Des « rustines » pour faire face à la crise

Conscient que certains des problèmes ne relèvent pas de la responsabilité de la direction mais du ministère de la Santé, le collectif demande au moins « des patchs pour éviter trop de dégâts ». Par exemple, des soignants supplémentaires sont nécessaires dans le couloir, où jusqu’à douze patients peuvent être entassés. Elle appelle également à un renforcement des effectifs de l’unité d’hospitalisation de courte durée qui doit mettre en place des soins lourds à proximité des soins intensifs, en attendant la disponibilité de places en réanimation.
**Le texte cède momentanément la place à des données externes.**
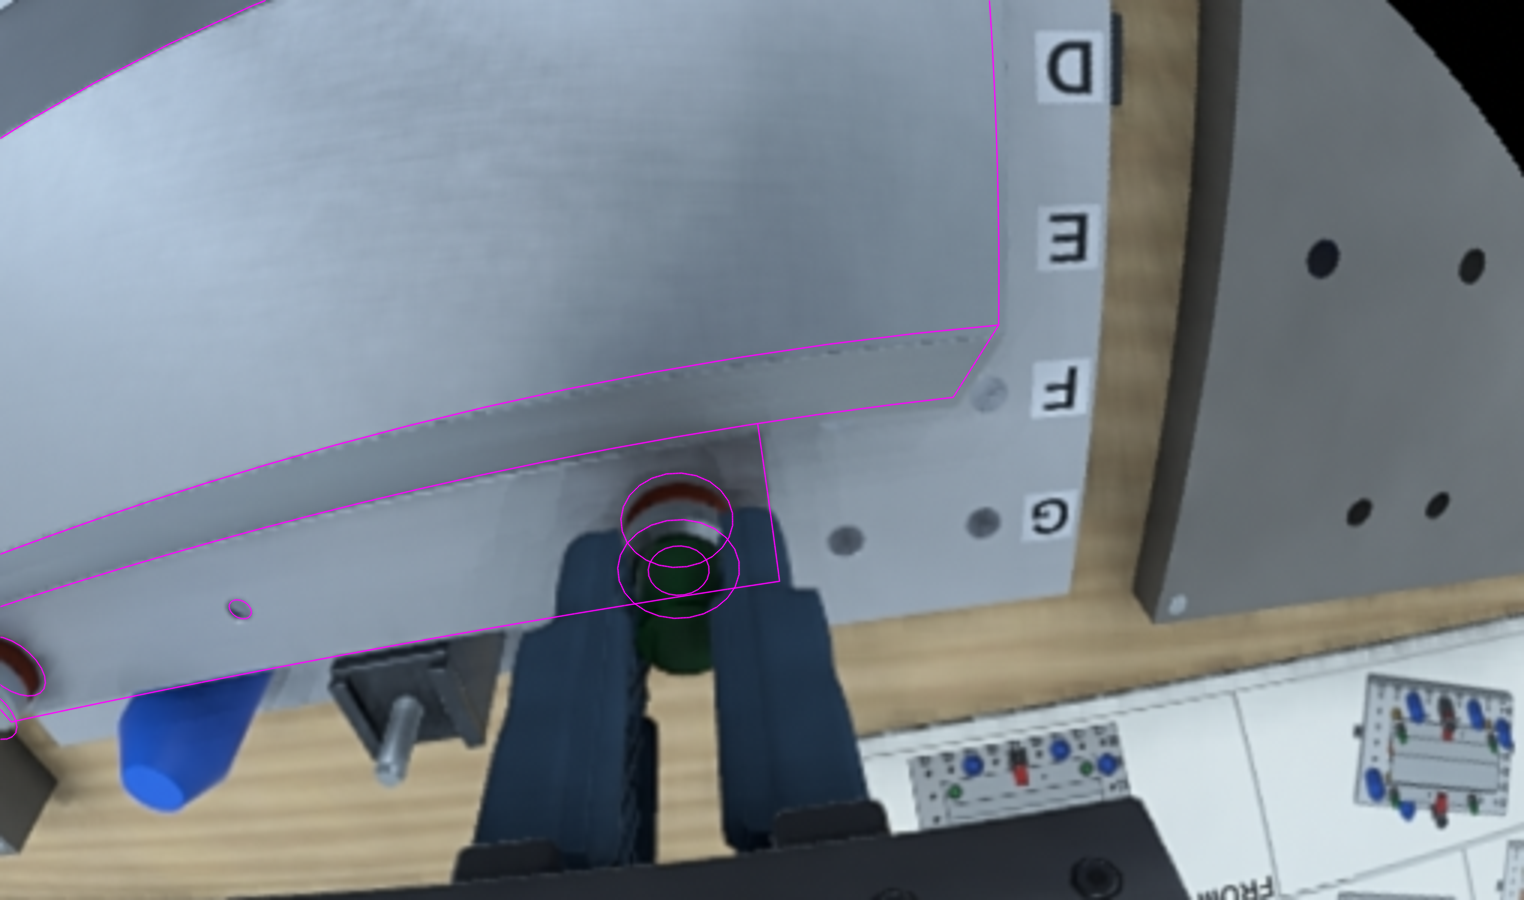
Plus d’une dizaine de médecins ont démissionné du CHU de Bordeaux en 2021 et de nombreux ambulanciers demandent également des disponibilités ou présentent leurs démissions, comme en témoigne Gilbert Mouden. « L’augmentation des effectifs doit être une priorité car sinon il y a un burn-out des agents et c’est un cercle vicieux, ajoute-t-il. La direction sait que des solutions doivent être trouvées. Nous n’avons plus de réserves de personnel, nous arrivons à une situation extrêmement grave. »

Et ce n’est pas le projet de modernisation du CHU, prévu pour 2030, déjà jugé « obsolète » par le jeune médecin face à l’augmentation attendue des lits d’hôpitaux, qui va les rassurer.

« Ce n’est pas dans notre culture [de se mobiliser], on préfère se reposer et faire autre chose entre nos gardiens. Mais comme nos patients meurent dans les couloirs et que nos collègues se suicident, nous n’avons pas le choix », conclut Aude.